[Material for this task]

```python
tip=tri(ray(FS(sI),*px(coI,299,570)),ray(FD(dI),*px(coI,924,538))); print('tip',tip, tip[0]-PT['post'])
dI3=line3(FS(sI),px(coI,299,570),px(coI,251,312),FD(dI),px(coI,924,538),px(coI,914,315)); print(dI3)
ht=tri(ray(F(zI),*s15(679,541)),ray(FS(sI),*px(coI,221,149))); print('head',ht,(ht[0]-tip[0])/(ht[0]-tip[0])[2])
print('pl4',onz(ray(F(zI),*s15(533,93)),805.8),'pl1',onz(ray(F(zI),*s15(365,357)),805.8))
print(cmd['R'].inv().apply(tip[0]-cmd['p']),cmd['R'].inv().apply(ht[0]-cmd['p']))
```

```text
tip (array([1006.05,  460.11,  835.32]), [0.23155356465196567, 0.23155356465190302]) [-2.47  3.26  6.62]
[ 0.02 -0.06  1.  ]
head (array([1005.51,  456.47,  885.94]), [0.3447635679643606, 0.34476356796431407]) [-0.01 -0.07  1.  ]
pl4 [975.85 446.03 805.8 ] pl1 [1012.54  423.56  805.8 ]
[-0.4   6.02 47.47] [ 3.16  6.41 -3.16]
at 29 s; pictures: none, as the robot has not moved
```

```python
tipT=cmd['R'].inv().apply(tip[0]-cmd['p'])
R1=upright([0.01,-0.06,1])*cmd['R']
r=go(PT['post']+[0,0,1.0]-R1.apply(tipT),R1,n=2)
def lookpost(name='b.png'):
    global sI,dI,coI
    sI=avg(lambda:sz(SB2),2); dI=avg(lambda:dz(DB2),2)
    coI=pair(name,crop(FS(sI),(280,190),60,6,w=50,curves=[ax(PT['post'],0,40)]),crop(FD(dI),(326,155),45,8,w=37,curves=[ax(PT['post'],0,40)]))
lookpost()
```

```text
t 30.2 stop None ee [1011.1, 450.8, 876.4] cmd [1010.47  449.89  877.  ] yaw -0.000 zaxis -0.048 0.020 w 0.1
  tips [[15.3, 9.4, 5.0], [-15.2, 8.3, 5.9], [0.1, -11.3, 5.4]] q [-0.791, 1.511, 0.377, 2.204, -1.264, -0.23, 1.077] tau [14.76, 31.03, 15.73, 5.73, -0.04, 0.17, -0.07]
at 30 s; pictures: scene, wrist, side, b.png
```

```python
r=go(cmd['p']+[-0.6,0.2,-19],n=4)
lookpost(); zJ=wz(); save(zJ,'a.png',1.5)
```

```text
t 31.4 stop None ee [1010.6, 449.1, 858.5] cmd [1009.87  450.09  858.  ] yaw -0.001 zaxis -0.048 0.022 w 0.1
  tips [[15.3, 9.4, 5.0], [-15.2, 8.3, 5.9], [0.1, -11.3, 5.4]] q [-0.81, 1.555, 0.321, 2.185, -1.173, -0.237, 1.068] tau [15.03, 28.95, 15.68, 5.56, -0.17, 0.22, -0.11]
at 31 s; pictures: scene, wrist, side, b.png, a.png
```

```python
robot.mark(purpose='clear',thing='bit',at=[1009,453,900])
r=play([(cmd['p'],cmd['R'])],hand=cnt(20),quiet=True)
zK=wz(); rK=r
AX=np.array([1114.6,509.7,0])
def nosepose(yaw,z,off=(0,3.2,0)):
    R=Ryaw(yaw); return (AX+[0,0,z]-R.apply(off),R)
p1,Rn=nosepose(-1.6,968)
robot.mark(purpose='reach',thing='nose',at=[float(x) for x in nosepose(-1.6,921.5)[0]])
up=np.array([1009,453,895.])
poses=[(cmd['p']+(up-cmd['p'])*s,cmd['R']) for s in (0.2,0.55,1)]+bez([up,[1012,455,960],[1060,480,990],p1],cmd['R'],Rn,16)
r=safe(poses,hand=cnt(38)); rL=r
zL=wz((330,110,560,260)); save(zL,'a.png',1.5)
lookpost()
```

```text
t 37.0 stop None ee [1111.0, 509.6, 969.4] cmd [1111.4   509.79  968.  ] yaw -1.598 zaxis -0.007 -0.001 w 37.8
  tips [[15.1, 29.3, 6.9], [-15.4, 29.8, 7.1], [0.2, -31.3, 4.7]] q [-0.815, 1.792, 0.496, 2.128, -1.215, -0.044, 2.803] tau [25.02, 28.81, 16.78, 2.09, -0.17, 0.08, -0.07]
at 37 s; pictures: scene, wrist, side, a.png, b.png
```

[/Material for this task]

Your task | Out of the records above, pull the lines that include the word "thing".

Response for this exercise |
robot.mark(purpose='clear',thing='bit',at=[1009,453,900])
robot.mark(purpose='reach',thing='nose',at=[float(x) for x in nosepose(-1.6,921.5)[0]])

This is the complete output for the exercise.